Hydrodynamic analysis of a novel box-type floating marine airport

Abstract

Very Large Floating Structure (VLFS) plays a crucial role in mitigating land resource scarcity in developed coastal areas. This paper introduces an innovative VLFS concept consisting of numerous concrete box-type floats interconnected by steel tie rods, designed for a 4000-m-long floating marine airport. Based on three-dimensional potential flow theory, two numerical models for the VLFS are established: the single-float model and the multi-float model interconnected by joints, where each float treated as rigid. The research explores the impact of wave direction, wave period, and real sea conditions on the hydrodynamic response of the VLFS. Additionally, this paper focus on the discrepancies in dynamic characteristics between single-float and muti-float, and investigate the special response principles of the muti-float model that closely resemble the actual hydrodynamic features of VLFS. The findings show that local deformation in the VLFS results in elevated wave loads on the structure, posing a significant challenge in designing the VLFS mooring system. Higher structural stiffness correlates with decreased mean and pulsation values of mooring cable tension. Incident waves at 0° induce local deformation on the wave-facing side of the VLFS; however, the deformation rapidly dissipates, exerting minimal impact on the floats supporting the airport runway—thus, creating an indirect wave-absorbing mechanism. When waves incident at 90°, the VLFS bends, adversely impacting the operations of marine airports and causing uneven stresses on the connectors, making them susceptible to fracture and damage. Hence, it is advisable to install marine airports parallel to prevailing wave directions. Furthermore, the hydroelastic behaviour of VLFS contribute to alleviating internal stresses within the structure.

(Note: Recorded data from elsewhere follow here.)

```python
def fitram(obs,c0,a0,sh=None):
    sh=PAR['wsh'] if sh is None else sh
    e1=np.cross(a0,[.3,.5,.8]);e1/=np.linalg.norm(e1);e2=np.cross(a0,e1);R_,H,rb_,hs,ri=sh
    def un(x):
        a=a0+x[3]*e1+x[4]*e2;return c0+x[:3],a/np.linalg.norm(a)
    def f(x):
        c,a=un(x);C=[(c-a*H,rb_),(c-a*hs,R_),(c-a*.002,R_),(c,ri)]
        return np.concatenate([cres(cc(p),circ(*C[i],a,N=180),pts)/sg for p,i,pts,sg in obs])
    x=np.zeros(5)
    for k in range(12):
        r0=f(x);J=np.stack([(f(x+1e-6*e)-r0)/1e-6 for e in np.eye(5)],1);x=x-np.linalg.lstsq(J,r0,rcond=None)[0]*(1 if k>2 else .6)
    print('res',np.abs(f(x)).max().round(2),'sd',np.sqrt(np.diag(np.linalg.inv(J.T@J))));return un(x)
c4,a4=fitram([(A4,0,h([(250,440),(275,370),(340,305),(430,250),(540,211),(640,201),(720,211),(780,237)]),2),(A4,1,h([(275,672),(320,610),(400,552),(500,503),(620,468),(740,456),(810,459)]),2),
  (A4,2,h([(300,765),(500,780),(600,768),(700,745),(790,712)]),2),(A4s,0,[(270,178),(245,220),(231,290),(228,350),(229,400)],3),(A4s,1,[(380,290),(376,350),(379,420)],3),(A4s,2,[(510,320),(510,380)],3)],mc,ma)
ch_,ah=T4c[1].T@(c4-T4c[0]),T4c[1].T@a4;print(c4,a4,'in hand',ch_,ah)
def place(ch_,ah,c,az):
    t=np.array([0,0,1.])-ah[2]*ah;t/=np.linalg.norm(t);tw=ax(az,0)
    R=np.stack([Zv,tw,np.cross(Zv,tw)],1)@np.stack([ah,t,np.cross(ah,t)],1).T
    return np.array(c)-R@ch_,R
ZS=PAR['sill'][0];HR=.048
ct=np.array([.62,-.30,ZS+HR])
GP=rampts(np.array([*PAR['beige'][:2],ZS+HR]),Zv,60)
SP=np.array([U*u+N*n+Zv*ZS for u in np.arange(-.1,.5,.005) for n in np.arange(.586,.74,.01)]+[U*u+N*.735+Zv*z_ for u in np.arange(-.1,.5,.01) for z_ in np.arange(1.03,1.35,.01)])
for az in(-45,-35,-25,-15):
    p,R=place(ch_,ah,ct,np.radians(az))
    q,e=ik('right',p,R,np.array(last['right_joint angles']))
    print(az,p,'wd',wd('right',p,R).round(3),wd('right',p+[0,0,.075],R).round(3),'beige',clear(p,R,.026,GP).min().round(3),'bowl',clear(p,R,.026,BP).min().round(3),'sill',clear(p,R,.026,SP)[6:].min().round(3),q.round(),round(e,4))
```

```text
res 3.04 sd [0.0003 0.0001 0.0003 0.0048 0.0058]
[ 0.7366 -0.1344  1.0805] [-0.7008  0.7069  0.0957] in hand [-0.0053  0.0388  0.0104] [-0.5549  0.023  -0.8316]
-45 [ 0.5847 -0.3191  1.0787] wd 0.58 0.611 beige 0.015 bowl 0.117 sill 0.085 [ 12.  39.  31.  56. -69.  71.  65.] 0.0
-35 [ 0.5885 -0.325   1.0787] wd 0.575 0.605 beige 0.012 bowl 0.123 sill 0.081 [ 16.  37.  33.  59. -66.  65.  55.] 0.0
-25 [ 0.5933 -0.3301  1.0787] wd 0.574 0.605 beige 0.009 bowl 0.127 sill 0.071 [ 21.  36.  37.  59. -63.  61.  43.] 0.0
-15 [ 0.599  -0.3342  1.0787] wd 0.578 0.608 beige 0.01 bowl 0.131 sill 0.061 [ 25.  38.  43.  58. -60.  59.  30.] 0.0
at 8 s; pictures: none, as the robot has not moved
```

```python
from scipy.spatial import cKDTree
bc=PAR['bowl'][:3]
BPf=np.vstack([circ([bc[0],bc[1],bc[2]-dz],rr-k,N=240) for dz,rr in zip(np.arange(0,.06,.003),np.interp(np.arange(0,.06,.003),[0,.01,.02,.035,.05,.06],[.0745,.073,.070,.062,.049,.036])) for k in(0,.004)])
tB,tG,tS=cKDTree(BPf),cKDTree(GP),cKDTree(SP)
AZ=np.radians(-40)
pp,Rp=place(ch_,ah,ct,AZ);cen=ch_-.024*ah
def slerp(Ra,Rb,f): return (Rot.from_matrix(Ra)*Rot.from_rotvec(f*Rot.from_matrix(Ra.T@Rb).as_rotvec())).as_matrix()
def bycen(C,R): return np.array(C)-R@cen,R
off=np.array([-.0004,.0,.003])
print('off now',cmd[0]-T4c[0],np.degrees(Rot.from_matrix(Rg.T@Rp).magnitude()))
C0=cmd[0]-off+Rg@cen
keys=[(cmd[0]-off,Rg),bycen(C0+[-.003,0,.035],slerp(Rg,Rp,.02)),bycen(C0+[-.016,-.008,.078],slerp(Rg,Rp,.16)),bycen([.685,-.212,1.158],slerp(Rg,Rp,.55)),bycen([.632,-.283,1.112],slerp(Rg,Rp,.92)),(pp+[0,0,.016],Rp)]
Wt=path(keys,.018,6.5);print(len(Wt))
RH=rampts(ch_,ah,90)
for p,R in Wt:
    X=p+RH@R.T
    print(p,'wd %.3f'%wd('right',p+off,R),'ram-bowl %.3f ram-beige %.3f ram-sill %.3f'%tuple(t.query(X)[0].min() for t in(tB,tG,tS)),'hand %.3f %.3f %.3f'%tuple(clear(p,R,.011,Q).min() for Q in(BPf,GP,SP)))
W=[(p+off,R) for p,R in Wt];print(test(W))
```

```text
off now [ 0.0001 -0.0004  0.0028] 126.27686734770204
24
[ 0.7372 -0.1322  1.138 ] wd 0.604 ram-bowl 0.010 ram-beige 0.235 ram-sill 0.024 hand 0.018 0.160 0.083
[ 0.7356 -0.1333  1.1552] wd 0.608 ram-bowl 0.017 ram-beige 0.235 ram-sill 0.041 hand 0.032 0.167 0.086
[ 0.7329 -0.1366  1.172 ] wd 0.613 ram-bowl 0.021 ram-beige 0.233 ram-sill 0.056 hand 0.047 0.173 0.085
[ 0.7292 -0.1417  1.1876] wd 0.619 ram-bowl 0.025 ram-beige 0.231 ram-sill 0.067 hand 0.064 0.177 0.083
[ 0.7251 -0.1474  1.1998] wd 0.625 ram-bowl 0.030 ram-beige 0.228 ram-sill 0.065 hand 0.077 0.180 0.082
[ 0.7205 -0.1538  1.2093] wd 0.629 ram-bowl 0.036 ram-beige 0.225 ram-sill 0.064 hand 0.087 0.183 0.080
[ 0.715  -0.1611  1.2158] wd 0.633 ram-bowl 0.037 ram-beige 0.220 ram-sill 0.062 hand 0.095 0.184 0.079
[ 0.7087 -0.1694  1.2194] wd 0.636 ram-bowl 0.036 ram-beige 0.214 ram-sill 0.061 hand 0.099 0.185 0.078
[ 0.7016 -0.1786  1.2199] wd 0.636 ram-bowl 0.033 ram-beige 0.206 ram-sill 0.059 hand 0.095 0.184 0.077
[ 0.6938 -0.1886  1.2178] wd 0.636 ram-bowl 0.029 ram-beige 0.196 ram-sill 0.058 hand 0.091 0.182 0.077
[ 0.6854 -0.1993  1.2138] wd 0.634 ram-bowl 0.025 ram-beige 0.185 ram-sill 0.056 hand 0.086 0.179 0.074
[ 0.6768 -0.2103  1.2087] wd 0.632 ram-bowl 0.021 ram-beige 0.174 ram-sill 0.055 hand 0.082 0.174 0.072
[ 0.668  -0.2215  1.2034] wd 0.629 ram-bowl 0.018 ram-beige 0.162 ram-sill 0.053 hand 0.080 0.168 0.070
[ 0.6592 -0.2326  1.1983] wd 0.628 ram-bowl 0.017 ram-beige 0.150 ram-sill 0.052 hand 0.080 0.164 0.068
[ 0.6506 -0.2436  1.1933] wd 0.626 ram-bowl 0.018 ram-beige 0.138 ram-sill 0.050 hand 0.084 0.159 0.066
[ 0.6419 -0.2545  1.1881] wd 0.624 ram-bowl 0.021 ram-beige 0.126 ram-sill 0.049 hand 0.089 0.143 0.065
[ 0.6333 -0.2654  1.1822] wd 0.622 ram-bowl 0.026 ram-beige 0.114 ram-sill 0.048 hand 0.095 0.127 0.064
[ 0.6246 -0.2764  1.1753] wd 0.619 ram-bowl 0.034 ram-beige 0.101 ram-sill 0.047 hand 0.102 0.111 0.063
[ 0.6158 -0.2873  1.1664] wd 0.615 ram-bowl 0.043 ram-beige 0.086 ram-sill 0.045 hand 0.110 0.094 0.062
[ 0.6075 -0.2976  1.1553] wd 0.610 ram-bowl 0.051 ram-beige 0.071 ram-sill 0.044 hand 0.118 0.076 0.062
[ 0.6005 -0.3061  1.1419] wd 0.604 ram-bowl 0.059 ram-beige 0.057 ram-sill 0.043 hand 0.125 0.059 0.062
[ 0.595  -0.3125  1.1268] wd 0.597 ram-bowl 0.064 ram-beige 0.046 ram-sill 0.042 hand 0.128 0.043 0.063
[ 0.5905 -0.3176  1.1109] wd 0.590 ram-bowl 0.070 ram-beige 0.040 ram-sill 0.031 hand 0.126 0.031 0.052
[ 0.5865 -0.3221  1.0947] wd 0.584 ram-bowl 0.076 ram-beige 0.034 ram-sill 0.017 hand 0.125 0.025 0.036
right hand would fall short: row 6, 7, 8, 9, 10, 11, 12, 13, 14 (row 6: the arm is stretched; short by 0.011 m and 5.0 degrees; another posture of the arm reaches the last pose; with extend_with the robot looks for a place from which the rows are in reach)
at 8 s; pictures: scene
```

The focus of future research lies in balancing the impact of VLFS hydroelasticity on both system motion performance and structural internal stresses. The VLFS concept presented in this study performs effectively under various real sea conditions. The rationality and feasibility of the proposed VLFS concept are substantiated. The study lays the foundation and presents ideas for the future development of marine space.